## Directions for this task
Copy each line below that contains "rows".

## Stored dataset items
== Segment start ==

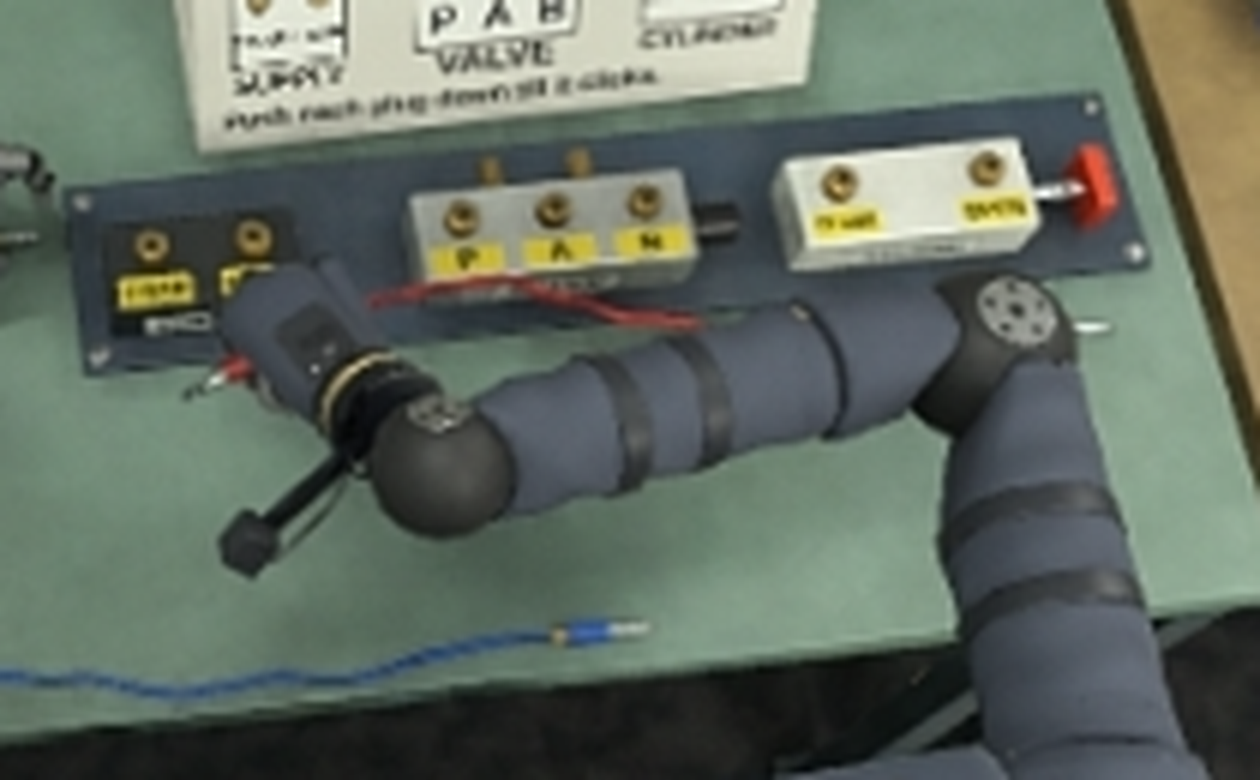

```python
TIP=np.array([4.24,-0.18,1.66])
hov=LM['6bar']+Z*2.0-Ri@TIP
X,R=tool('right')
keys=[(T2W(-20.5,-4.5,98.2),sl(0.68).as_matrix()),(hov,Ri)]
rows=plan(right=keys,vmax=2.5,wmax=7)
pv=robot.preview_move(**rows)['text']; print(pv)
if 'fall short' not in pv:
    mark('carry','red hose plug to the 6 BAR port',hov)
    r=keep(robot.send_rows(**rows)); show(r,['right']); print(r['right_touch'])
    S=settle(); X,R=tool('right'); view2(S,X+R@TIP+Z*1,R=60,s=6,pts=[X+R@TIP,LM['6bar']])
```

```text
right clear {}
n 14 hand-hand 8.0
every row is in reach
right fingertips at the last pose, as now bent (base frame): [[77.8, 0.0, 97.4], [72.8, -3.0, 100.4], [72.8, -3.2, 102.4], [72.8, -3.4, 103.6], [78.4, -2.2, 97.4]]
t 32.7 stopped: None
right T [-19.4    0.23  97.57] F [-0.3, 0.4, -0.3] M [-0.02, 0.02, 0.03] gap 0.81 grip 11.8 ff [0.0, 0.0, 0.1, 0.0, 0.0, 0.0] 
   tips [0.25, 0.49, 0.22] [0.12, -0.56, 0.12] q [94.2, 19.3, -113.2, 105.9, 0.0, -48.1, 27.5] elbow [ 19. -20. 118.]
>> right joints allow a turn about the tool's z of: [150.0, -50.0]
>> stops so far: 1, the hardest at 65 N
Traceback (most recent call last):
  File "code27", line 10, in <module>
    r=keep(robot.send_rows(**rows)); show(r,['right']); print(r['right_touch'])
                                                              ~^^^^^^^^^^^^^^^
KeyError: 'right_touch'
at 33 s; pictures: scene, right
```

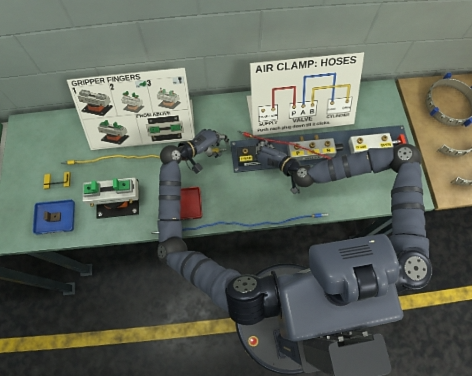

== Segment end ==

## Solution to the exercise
rows=plan(right=keys,vmax=2.5,wmax=7)
pv=robot.preview_move(**rows)['text']; print(pv)
    r=keep(robot.send_rows(**rows)); show(r,['right']); print(r['right_touch'])
    r=keep(robot.send_rows(**rows)); show(r,['right']); print(r['right_touch'])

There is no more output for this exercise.